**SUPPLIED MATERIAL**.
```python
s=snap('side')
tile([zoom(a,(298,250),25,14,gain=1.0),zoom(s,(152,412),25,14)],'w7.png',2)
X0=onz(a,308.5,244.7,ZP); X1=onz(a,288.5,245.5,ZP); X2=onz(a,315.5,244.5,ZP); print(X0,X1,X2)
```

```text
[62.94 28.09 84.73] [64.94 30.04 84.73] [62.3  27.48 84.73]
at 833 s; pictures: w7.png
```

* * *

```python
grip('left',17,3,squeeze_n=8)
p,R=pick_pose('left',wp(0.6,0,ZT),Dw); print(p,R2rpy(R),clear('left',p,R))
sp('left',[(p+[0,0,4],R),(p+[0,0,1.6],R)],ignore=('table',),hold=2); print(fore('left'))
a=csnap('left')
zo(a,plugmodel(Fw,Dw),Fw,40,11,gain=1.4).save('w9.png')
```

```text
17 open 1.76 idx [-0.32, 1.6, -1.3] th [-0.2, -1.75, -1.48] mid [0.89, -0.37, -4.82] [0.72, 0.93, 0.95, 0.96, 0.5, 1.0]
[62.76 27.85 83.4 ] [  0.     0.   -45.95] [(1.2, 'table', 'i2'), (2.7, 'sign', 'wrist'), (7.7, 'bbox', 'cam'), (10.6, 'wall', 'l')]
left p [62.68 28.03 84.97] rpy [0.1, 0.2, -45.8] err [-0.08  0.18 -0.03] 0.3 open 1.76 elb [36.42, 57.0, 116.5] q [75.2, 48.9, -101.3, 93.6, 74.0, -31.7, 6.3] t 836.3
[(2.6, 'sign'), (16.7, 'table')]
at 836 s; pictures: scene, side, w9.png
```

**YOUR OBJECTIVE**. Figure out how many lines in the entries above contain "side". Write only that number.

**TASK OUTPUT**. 2